United States Bankruptcy Court, D. Delaware
Jul 7, 2000
Chapter 11 Case Nos. 00-389 (MFW) through 00-825 (MFW) (Jointly Administered Under Case No. 00-389 (MFW)) (Bankr. D. Del. Jul. 7, 2000)

Opinion

Chapter 11 Case Nos. 00-389 (MFW) through 00-825 (MFW) (Jointly Administered Under Case No. 00-389 (MFW))

July 7, 2000

James A. Patton, Esquire, Robert S. Brady, Esquire, Joel A. Waite, Esquire and Edmon L. Morton, Esquire, YOUNG CONAWAY STARGATT TAYLOR, LLP, Wilmington, DE; Michael J. Crames, Esquire, Arthur Steinberg, Esquire and Marc D. Rosenberg, Esquire, KAYE SCHOLER FIERMAN HAYS HANDLER, LLP, New York, NY, Counsel for Debtors.

Joanne B. Wills, Esquire, Steven K. Kortanek, Ewsquire and Maria Aprile Sawczuk, Esquire, KLEHR HARRISON HARVEY BRANZBURG ELLERS LLP, Wilmington, DE; Glenn Rice, Esquire and William Silverman, Esquire, OTTERBOURG STEINDLER HOUSTON ROSEN, PC, New York, NY, Counsel for the Official Committee of Unsecured Creditors.

Neil Levitsky, Esquire, AGOSTINI LEVITSKY, ISAACS KULESKA, Wilmington, DE; Kevin J. Carey, Esquire and Samuel E. Cohen, Esquire, FOX ROTHSCHILD O'BRIEN FRANKEL, LLP, Philadelphia, PA, Counsel for Stanley L. Stein, Greensboro Health Care, Inc., South Gate Village, Inc. and Midwest Health Enterprise of Bessemer, Inc.

John D. McLaughlin, Jr., Esquire, Daniel K. Astin, Esquire and Maria Giannarakis, Esquire, OFFICE OF U.S. TRUSTEE, Philadelphia, PA.


OPINION

This Opinion constitutes the findings of fact and conclusions of law of the Court pursuant to Federal Rule of Bankruptcy Procedure 7052, which is applicable to contested matters pursuant to Rule 9014.


I. INTRODUCTION

This matter is before the Court on the Motion of Integrated Health Services, Inc. ("Integrated") and its affiliates (collectively "the Debtors") for an order extending the time within which the Debtors must assume or reject unexpired leases of non-residential real property and the response of Stanley Stein ("Mr.
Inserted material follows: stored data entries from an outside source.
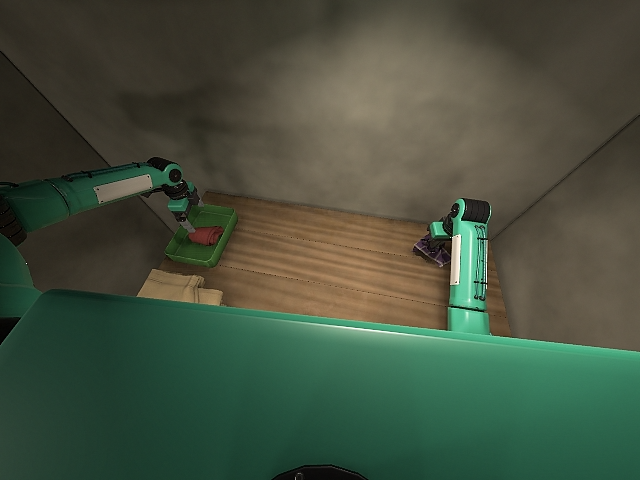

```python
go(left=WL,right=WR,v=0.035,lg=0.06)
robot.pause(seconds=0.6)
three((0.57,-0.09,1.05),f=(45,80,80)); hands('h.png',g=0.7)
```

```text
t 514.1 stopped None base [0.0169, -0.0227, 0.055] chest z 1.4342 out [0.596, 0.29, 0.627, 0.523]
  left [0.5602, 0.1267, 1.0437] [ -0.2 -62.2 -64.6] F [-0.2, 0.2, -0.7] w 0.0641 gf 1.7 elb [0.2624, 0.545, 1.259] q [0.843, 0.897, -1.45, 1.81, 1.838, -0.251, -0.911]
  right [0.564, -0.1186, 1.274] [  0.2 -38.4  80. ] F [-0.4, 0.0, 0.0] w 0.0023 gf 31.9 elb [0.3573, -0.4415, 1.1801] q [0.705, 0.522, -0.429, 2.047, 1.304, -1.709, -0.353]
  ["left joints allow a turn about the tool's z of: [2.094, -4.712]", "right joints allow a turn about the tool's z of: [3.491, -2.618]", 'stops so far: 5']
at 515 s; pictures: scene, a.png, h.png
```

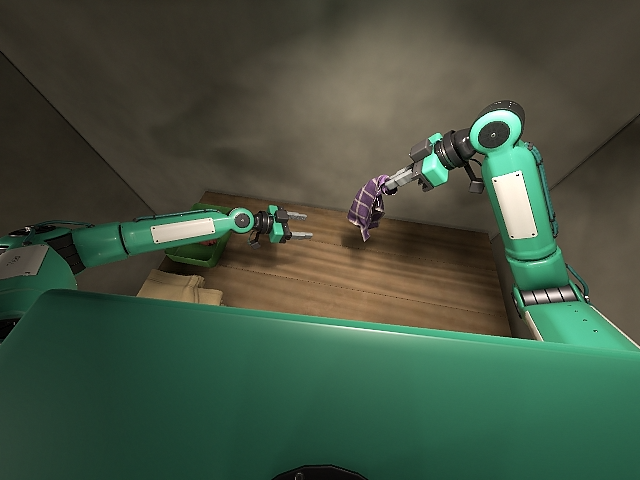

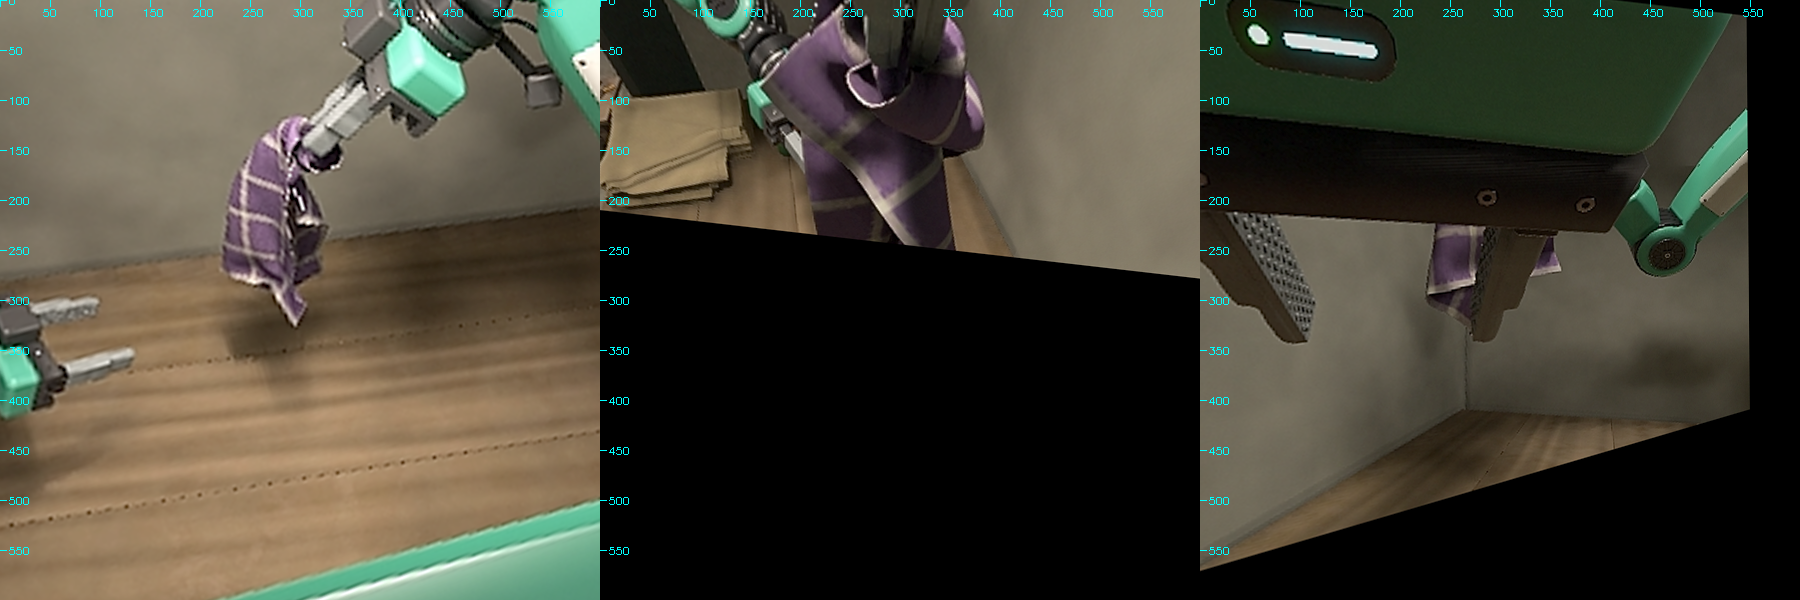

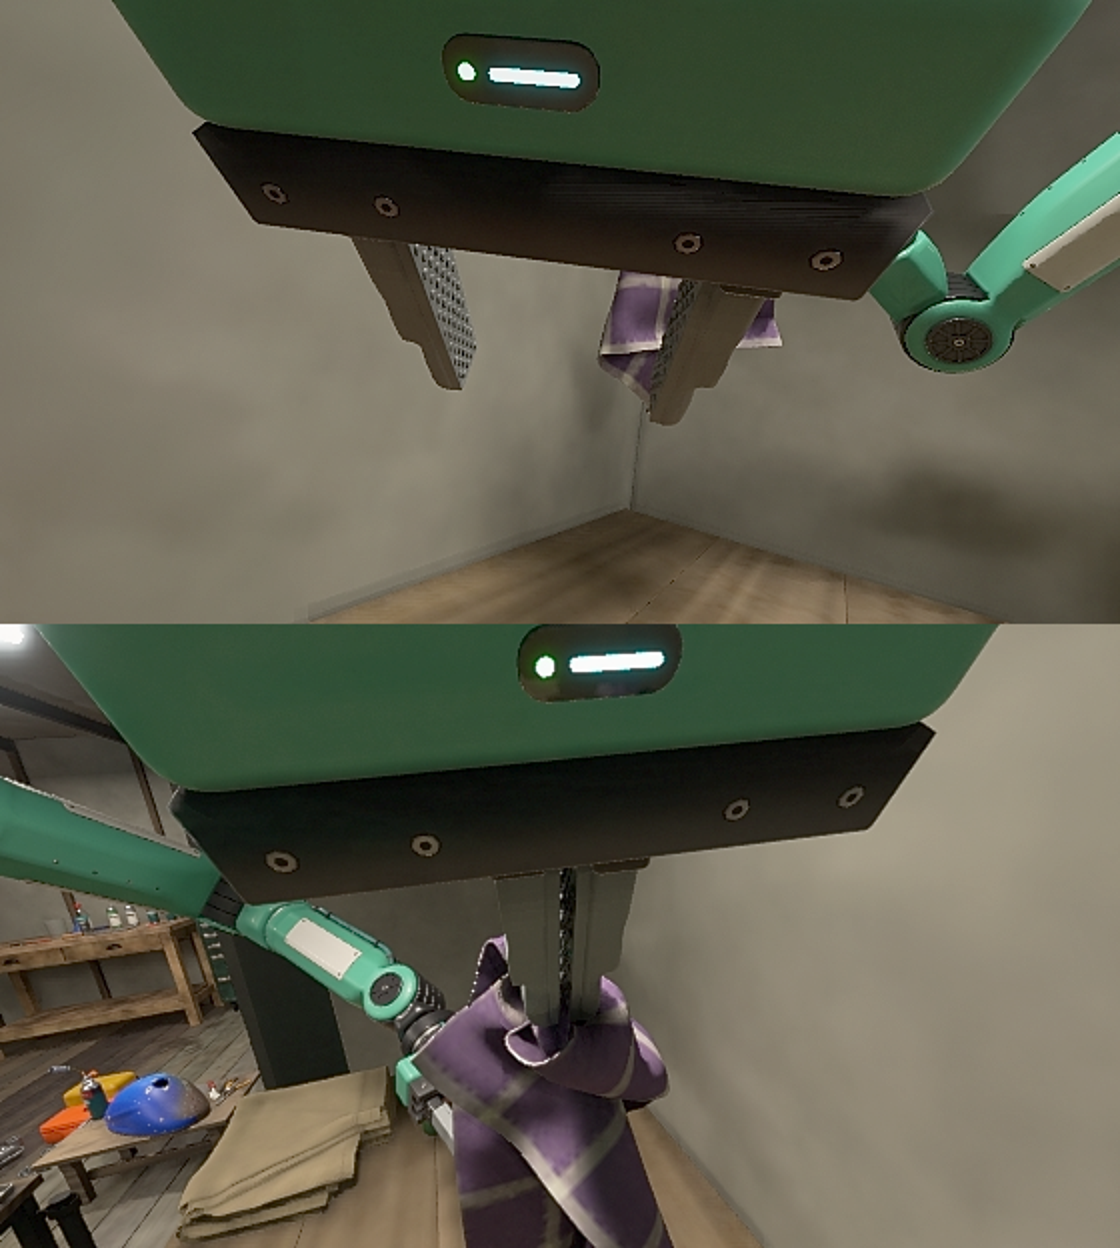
Stein") thereto. After a hearing and briefing by the parties, we grant the Debtors' motion.

II. JURISDICTION

This Court has jurisdiction over this matter, which is a core proceeding pursuant to 28 U.S.C. § 1334 and 157(b)(1), (b)(2)(A), (B), (M) and (O).

III. PROCEDURAL AND FACTUAL BACKGROUND

On February 2, 2000, the Debtors, including Community Care of America of Alabama ("CCAA"), filed for relief under chapter 11 of the Bankruptcy Code. As of the filing date, the Debtors were lessees or sub-lessees under more than 1500 unexpired leases of nonresidential real property. CCAA is the lessee under three facility leases (collectively, the "CCAA Leases") which were executed on June 21, 1995, with the following lessors:

1) Greensboro Health Care Inc.;

2) South Gate Village, Inc.; and

3) Midwest Health Enterprise of Bessemer, Inc.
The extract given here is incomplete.